Guides / PDF exports
PDF exports
PDF is the right format when people need to print, archive, or e-sign. ScreenNabster uses the browser's print pipeline so CSS @media print rules apply the same way they would for a visitor choosing “Print to PDF.”
Overview
Request output: "pdf". The worker loads your URL or HTML, applies viewport and interaction options, then emits a binary PDF stream back through the gateway. Large documents may take longer than a PNG—plan timeouts accordingly or switch to background jobs.
Minimal example
curl -X POST "https://screennabster.com/api/v1/capture" \
-H "X-API-Key: pk_live_…" \
-H "Content-Type: application/json" \
-d "{\"url\":\"https://example.com/invoice\",\"output\":\"pdf\"}" \
--output invoice.pdfPaper size & orientation
pdf_format accepts A4 (default), A3, Letter, Legal, or Tabloid.
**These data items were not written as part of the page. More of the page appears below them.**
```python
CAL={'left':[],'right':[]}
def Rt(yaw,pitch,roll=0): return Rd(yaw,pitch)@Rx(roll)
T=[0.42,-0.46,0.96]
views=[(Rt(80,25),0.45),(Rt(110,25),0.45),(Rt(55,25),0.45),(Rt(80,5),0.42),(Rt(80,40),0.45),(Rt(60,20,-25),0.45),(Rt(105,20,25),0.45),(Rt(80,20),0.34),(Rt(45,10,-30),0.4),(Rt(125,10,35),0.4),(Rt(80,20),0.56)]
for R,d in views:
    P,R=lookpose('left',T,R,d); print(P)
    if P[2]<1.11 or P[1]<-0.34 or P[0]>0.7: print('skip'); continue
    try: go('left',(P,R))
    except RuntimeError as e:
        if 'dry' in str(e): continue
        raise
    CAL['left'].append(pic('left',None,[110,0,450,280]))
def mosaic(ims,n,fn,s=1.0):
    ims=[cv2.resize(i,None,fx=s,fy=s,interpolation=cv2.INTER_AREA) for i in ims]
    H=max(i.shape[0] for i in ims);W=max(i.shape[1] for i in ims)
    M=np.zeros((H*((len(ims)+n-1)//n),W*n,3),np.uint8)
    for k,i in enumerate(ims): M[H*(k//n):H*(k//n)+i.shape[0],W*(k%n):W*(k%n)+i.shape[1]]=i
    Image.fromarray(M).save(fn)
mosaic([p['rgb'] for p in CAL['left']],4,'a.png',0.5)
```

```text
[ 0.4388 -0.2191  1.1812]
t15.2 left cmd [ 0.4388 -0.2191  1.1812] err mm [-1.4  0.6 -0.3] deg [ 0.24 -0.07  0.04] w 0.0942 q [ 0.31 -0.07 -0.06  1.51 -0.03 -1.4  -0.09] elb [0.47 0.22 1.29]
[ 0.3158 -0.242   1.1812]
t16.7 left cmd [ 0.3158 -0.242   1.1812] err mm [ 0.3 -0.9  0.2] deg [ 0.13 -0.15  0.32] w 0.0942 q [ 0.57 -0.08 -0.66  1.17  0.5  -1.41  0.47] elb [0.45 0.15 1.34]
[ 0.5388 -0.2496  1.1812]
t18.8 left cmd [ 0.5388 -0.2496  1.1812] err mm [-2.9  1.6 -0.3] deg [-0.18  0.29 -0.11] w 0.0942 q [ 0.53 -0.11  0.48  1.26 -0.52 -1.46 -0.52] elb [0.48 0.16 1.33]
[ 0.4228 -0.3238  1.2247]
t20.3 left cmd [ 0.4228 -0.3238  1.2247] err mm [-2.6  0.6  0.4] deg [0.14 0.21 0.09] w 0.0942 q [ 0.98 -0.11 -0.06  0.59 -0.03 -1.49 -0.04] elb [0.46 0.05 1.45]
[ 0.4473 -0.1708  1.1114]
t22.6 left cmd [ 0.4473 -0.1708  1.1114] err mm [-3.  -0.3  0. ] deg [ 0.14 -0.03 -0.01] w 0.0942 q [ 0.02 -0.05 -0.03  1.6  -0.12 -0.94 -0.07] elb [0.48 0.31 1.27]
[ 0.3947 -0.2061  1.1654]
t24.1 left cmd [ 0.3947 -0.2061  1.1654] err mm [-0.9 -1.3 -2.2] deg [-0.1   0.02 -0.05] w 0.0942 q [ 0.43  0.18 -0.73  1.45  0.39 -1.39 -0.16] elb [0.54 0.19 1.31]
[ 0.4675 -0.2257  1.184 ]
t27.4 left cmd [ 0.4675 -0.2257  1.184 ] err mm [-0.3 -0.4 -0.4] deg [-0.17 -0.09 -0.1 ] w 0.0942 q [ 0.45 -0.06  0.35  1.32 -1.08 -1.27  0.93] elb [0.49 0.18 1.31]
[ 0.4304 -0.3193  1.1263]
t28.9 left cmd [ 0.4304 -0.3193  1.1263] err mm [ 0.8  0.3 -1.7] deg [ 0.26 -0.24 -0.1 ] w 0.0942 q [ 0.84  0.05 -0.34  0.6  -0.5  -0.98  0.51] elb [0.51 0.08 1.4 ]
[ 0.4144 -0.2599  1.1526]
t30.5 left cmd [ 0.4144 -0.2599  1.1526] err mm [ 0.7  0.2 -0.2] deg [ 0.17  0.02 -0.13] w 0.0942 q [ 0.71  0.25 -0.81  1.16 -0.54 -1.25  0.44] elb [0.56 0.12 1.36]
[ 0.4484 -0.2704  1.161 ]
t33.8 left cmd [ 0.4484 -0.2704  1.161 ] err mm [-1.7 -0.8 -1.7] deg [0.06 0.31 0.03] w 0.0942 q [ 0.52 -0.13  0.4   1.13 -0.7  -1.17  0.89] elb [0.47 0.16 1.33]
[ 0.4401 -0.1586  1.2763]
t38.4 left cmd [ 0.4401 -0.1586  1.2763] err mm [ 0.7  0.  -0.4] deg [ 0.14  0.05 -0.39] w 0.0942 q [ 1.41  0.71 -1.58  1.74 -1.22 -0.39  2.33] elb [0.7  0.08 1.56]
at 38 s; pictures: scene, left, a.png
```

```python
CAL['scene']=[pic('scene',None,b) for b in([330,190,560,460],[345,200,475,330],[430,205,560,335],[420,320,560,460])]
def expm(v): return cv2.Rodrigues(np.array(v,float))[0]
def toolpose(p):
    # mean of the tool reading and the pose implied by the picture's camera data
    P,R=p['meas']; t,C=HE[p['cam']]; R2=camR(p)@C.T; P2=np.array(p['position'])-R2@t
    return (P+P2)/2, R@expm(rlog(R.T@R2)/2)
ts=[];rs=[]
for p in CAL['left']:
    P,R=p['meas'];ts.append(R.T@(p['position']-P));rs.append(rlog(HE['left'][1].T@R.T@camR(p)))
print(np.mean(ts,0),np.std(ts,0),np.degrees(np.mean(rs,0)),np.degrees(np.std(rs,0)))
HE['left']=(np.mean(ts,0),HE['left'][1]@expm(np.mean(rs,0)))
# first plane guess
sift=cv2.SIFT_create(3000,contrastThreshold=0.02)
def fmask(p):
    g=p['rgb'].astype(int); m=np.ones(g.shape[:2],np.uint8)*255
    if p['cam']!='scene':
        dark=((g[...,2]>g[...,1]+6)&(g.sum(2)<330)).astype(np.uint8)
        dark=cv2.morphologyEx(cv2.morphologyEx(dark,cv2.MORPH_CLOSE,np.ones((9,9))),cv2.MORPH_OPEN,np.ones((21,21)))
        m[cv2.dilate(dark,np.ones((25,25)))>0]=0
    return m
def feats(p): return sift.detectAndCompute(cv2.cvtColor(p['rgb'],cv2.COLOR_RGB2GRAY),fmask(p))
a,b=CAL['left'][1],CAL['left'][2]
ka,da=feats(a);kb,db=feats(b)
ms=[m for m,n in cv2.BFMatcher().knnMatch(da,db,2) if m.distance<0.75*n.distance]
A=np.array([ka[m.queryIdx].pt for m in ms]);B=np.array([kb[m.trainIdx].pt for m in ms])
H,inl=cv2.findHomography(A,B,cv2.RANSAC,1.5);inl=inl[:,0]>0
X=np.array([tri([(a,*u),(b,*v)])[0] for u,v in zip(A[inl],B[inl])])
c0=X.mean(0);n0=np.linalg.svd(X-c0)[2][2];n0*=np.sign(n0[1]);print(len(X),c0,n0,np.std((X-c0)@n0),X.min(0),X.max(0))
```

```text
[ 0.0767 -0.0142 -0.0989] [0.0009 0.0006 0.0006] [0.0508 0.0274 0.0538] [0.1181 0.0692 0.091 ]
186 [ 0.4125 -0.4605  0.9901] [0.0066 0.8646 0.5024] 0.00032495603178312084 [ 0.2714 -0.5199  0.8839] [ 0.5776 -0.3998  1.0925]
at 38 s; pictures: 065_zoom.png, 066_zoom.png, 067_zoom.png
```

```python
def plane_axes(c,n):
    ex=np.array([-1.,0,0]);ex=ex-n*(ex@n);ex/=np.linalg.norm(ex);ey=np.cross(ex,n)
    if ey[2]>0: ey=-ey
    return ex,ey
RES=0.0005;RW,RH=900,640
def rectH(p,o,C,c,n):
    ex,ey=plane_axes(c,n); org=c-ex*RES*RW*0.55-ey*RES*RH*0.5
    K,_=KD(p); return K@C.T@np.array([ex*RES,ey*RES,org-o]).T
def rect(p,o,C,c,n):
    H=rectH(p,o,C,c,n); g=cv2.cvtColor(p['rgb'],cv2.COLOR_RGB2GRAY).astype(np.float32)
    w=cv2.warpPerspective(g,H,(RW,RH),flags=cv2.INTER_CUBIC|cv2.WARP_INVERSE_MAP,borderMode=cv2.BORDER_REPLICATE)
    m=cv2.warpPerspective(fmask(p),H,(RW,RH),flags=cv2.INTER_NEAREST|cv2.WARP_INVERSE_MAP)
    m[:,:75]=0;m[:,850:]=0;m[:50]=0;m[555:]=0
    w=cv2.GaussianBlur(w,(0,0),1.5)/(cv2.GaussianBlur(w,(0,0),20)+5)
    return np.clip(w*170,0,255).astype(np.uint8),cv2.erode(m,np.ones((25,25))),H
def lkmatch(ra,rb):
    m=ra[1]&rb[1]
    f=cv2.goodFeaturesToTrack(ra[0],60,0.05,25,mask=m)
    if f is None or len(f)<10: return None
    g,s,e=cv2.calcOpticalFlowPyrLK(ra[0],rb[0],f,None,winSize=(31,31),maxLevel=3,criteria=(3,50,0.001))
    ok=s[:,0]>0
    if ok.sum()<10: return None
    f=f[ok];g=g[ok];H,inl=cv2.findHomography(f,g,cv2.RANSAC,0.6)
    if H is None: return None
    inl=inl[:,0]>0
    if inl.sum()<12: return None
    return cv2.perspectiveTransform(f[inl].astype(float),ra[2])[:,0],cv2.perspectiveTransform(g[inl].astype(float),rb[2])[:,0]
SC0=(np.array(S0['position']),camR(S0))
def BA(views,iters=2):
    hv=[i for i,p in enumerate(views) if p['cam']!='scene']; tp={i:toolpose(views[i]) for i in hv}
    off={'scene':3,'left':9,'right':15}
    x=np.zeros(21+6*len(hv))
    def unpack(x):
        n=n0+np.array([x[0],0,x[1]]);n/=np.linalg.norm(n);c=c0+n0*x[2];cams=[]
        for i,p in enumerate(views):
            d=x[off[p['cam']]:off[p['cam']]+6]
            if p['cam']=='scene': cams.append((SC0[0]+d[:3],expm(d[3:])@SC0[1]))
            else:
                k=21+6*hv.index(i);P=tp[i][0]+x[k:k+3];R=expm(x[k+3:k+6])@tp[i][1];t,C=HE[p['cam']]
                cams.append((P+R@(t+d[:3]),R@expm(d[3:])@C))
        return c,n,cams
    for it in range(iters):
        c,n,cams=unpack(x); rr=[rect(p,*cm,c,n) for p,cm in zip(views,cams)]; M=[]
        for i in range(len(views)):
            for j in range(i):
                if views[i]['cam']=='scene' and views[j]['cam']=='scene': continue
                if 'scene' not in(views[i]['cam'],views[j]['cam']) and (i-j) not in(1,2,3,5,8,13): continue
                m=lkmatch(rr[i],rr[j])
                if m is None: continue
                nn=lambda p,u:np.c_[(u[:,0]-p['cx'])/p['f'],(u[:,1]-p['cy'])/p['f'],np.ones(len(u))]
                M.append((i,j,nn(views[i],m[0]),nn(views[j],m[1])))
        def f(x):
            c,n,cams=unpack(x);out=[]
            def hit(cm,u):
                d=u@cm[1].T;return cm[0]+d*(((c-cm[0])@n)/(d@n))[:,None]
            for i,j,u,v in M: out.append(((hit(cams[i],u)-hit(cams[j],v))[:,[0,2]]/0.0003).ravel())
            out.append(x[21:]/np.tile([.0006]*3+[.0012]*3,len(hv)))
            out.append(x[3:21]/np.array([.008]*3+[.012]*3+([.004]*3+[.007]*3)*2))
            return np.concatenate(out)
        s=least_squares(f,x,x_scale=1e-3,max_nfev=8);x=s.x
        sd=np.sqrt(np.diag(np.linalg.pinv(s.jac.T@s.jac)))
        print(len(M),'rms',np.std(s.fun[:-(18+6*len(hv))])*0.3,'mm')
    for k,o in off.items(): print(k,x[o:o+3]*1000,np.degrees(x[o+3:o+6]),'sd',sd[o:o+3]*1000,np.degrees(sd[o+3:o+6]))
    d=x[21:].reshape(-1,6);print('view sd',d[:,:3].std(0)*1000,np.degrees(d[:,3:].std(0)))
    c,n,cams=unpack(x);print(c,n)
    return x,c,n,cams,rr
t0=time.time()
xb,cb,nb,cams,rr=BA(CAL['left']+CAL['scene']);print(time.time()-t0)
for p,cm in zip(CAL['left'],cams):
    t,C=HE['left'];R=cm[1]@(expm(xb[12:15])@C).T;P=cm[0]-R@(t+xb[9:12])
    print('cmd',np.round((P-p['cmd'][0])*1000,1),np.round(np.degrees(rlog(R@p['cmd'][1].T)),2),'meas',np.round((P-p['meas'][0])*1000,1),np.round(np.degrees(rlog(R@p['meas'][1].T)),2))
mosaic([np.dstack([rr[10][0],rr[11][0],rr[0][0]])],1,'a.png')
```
Set pdf_landscape: true when charts or tables need horizontal room.
{
"url": "https://example.com/report",
"output": "pdf",
"pdf_format": "Letter",
"pdf_landscape": true
}Margins & scale
Provide pdf_margin as a CSS shorthand (e.g. "1in") or set individual sides with pdf_margin_top, pdf_margin_right, pdf_margin_bottom, pdf_margin_left. Use pdf_scale between 0.1 and 2 to shrink or enlarge content when the default print density is too large for archival policies.
Background graphics
By default pdf_print_background: true keeps gradients and hero images. Set it to false for ink-saving documents where only text matters.
When PDF beats PNG
- Text stays selectable and searchable inside the file.
- Multi-page articles become one artifact instead of a huge bitmap.
- Branded templates with print CSS can omit chrome you do not want in screenshots.
When you need pixel-perfect marketing thumbnails, PNG or WebP from the viewport guide is usually simpler.